Substance abuse treatment programs have undergone their own cycle in that time, swinging between an emphasis on lived experience and a stress on professional distance, according to Justin Mitchell, director of residential services at Odyssey House, a nonprofit serving addicts in recovery.

Empathy can help a counselor guide her client through the highs and lows of the early recovery process.

“Someone who has had many years of recovery, who goes on to improve their life by going to school and working,” he said, “can show that there’s hope and opportunity if you’re able to address this issue that’s standing in the way.”

But formal training teaches counselors that they should always have a reason for disclosing personal information, one benefiting their client rather than comforting themselves.

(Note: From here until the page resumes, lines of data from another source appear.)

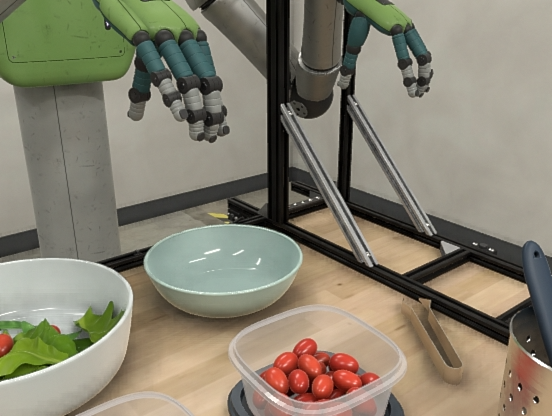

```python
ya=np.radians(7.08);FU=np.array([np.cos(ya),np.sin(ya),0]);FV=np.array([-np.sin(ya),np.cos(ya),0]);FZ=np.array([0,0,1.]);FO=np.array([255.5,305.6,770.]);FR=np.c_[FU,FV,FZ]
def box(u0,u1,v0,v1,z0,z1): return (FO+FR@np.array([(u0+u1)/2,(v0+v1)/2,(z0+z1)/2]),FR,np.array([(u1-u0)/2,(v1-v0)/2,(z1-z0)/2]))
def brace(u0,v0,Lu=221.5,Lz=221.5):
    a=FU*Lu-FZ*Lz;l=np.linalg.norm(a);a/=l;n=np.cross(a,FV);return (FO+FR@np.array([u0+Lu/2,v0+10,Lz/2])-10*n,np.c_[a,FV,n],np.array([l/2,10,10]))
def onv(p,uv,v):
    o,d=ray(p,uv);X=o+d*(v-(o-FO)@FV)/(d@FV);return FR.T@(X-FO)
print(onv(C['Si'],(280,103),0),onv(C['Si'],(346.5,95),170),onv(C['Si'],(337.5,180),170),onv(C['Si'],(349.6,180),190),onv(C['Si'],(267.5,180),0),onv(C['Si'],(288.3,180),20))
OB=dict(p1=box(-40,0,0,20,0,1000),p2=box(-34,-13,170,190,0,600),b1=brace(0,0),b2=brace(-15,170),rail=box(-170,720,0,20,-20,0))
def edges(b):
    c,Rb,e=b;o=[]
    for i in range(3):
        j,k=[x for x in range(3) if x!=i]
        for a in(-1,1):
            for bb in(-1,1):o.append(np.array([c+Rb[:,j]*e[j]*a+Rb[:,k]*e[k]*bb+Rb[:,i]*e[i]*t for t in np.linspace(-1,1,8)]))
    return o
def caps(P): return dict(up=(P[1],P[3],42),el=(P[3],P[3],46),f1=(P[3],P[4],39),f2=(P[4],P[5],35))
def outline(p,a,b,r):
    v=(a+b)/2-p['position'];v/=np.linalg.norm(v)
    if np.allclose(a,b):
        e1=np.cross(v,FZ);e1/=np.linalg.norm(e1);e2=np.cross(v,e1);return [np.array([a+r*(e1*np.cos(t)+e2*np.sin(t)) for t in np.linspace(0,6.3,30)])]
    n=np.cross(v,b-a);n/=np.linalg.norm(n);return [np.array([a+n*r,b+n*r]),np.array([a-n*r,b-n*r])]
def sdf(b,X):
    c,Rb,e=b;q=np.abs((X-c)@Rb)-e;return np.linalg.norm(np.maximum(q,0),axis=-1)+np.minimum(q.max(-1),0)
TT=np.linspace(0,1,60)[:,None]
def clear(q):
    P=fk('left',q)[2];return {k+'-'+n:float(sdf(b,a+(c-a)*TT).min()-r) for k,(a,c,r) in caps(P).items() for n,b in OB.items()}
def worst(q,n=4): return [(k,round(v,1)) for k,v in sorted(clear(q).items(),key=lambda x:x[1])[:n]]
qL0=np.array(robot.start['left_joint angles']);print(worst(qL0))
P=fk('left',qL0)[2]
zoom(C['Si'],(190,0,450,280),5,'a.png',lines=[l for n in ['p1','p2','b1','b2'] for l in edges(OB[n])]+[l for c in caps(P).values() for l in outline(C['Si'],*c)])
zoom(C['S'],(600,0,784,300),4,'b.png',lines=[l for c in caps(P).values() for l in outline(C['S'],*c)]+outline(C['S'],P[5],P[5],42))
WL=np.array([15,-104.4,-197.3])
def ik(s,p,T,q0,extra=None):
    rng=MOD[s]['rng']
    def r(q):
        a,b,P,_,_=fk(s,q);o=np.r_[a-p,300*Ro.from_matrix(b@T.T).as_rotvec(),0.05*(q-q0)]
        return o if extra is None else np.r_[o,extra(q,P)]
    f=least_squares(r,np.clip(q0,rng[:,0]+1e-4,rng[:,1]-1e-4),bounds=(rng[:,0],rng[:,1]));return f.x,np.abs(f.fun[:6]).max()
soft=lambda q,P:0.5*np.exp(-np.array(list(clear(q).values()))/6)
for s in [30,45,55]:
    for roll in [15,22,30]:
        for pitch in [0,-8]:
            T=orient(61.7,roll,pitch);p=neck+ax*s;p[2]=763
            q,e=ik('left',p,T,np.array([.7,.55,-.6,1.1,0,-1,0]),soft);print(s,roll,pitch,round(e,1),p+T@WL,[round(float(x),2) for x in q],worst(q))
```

With her personal experience and theoretical studies, Williams may be perfectly poised between the two schools of thought, Mitchell said.

But even though Williams will soon guide those starting their own recovery, hers is a story that continues to unfold. She’ll attend the same Narcotics Anonymous meetings that helped her stay on track and work with her sponsor.

When Williams stumbled over remembering her “clean date,” or the day she quit crack, Ware warned, ”Those who don’t remember are doomed to repeat.”